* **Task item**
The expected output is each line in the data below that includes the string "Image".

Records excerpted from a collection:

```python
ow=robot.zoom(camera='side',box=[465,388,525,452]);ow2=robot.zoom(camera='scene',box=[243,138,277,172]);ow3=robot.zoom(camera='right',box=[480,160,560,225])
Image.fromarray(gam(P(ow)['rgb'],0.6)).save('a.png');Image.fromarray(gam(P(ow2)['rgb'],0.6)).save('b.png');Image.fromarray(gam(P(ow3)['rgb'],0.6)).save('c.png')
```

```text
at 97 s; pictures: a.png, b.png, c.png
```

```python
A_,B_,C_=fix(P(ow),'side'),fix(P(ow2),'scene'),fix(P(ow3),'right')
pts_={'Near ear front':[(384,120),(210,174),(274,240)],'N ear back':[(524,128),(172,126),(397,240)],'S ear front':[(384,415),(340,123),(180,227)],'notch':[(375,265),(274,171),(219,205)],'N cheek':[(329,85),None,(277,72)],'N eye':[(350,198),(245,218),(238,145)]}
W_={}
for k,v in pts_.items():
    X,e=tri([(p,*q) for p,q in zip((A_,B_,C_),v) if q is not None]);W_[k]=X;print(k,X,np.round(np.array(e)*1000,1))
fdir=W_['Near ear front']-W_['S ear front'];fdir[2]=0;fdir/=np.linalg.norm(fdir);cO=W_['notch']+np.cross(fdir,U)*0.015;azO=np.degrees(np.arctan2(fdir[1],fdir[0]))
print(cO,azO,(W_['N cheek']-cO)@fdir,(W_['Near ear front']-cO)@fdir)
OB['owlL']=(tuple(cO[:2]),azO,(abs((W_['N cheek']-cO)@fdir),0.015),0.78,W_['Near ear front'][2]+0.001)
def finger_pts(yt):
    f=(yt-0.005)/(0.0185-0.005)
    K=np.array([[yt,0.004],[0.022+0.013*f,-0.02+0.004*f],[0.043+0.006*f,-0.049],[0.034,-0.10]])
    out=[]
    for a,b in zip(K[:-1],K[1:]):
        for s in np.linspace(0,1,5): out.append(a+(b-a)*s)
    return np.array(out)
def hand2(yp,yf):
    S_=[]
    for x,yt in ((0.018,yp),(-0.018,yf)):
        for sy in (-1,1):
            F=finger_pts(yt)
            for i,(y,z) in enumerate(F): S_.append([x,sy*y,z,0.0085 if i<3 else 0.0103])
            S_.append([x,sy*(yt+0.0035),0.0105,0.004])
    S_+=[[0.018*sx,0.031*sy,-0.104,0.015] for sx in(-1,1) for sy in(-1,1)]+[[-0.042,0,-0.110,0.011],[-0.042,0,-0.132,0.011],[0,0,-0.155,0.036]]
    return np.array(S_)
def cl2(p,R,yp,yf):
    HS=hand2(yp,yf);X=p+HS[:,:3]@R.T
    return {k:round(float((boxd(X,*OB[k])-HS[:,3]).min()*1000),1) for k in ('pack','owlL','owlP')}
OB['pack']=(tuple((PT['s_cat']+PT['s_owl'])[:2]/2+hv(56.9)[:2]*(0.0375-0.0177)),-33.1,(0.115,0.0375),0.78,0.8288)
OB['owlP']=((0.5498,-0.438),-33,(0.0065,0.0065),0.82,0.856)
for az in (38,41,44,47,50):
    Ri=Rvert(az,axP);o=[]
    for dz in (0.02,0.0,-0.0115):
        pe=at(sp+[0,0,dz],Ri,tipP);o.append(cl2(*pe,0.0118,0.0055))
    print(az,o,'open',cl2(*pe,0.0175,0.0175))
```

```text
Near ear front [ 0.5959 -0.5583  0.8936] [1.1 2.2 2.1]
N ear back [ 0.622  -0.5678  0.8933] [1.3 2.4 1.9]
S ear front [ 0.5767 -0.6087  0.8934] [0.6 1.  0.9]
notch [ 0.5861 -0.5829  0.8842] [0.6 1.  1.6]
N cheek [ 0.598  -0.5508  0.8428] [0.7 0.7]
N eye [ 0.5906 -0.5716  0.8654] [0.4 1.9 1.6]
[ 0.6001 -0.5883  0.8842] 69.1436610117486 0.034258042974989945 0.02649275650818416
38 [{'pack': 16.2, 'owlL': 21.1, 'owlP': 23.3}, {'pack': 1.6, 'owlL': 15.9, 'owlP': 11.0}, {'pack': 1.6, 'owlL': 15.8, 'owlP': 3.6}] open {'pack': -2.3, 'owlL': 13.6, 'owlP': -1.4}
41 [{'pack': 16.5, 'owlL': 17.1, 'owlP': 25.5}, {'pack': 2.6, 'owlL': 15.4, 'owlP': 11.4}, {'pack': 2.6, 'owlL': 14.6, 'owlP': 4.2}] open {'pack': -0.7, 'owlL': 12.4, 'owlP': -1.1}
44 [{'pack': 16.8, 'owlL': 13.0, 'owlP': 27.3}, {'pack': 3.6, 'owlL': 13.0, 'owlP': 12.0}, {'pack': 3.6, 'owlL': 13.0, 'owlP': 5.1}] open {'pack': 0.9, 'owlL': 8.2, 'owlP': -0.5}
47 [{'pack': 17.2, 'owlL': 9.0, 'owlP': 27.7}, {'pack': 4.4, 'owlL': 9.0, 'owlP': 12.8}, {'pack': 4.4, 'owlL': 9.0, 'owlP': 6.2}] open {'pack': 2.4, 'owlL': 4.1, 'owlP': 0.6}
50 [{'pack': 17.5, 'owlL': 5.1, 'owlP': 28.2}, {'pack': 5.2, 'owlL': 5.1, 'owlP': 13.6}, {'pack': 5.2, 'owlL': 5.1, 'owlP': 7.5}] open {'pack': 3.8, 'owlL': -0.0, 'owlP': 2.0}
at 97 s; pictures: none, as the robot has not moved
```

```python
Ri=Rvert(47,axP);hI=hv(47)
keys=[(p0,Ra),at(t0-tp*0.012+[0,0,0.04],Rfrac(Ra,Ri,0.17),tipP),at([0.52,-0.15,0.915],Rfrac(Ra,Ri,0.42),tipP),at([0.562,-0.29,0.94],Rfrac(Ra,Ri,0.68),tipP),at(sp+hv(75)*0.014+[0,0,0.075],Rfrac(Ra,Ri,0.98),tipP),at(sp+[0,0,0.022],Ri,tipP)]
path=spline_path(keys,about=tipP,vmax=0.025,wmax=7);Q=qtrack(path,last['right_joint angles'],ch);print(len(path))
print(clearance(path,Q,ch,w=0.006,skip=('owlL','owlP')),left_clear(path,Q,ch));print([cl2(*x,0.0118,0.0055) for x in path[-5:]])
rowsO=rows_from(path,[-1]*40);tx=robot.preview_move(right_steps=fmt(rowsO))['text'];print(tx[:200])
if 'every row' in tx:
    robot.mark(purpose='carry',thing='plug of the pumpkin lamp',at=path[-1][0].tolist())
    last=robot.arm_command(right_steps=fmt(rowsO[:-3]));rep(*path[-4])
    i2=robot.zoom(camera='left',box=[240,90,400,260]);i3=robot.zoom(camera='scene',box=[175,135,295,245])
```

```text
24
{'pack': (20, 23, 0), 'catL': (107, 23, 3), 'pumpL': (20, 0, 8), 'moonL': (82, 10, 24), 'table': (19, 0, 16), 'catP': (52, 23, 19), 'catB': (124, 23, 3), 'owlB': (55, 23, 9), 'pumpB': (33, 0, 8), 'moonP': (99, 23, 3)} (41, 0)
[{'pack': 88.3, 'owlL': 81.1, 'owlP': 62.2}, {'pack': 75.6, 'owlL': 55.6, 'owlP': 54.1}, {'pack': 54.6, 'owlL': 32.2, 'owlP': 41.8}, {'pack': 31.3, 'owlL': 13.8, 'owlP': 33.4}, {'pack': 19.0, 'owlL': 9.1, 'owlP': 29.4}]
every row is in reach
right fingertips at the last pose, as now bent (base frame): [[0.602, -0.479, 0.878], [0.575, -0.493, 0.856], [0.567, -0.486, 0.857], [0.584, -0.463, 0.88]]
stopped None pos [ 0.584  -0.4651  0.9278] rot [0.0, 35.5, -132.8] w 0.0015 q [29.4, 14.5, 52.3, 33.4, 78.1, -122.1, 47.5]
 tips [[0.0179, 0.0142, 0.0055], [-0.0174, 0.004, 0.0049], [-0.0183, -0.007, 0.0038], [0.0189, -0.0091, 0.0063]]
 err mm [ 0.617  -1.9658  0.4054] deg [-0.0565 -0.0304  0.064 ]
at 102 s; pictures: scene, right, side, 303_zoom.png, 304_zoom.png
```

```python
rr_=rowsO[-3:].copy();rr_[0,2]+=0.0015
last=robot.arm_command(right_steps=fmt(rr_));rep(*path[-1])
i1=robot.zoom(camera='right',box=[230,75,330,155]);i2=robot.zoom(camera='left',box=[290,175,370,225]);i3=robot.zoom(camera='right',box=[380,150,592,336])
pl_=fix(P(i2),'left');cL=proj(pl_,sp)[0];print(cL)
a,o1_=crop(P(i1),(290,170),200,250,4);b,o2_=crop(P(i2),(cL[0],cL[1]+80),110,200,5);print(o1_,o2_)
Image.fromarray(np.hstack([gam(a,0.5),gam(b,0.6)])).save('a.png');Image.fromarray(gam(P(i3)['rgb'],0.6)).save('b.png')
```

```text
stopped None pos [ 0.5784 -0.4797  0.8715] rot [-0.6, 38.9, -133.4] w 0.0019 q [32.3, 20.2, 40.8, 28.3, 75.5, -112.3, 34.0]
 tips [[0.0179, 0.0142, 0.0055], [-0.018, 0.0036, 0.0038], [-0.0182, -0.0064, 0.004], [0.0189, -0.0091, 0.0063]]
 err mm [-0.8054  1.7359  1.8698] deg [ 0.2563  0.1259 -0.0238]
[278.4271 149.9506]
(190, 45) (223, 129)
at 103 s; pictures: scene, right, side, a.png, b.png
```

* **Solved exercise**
Image.fromarray(gam(P(ow)['rgb'],0.6)).save('a.png');Image.fromarray(gam(P(ow2)['rgb'],0.6)).save('b.png');Image.fromarray(gam(P(ow3)['rgb'],0.6)).save('c.png')
Image.fromarray(np.hstack([gam(a,0.5),gam(b,0.6)])).save('a.png');Image.fromarray(gam(P(i3)['rgb'],0.6)).save('b.png')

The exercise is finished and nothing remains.